November 2016


It took me many years to fully realise there was no god; least of all the Mormon version – the one I had accepted at age fourteen because Joseph Smith was my age when he supposedly had a vision and later translated a book – a seemingly impossible feat. I later identified the very moment that my Mormon ‘world’ began its slow but inevitable decline and ultimate demise as I ventured into the world of reality.

It was at a High Council meeting during times of fuel shortage and other issues. Regarding anyone being baptised, at one time it could be any day at any time; the candidate was baptised and had the gift of the Holy Ghost bestowed during the same service.

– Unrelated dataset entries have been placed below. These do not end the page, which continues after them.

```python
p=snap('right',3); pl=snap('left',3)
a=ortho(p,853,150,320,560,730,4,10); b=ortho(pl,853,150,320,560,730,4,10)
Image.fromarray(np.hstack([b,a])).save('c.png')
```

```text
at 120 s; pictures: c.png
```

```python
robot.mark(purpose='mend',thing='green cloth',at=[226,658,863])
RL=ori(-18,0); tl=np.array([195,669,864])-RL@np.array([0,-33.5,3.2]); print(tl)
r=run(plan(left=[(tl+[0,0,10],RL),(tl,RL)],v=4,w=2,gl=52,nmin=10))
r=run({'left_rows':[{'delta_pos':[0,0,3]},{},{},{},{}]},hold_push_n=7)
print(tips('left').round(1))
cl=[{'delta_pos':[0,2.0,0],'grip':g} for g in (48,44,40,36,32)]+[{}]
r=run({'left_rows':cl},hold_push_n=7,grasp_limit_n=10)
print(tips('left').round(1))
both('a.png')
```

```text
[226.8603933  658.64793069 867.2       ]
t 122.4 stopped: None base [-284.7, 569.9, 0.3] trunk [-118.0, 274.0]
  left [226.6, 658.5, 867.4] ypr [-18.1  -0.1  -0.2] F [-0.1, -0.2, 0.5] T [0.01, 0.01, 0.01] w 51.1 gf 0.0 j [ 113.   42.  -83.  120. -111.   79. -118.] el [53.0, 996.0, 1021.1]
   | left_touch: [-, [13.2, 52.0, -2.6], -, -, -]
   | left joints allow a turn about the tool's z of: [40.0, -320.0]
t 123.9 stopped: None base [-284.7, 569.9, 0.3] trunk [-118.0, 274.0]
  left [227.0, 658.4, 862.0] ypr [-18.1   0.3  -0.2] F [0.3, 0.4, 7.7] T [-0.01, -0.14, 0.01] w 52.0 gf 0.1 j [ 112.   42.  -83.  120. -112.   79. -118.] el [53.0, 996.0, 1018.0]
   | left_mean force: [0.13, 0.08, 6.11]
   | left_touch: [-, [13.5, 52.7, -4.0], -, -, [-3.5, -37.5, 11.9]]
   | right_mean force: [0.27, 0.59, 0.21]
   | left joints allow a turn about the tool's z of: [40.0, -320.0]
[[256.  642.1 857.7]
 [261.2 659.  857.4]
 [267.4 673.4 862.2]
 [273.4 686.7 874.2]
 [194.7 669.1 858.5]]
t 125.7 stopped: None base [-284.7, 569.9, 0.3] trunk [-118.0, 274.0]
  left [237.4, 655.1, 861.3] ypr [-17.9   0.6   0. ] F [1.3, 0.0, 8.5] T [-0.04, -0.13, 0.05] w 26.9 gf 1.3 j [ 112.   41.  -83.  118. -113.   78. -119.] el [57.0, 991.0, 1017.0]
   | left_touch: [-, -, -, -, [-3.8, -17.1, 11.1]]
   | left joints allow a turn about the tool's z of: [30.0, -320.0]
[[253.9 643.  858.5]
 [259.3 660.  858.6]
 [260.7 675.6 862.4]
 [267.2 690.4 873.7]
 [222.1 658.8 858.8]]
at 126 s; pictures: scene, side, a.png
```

At some point, it was decided that baptisms could not be held on Sunday (once a favourite, after services), because it meant the custodian would have to ‘work’ to fill and empty the font. The Holy Ghost was then conferred on the next fast Sunday. That was new, up to four weeks between baptism and getting the Holy Ghost. I remember the odd convert no longer attending Church by the following fast Sunday but I expect the Church still counted them as members – statistics must always be bolstered somehow. Later, due to the fuel crisis, baptisms could only be held on Sunday as members were at church anyway.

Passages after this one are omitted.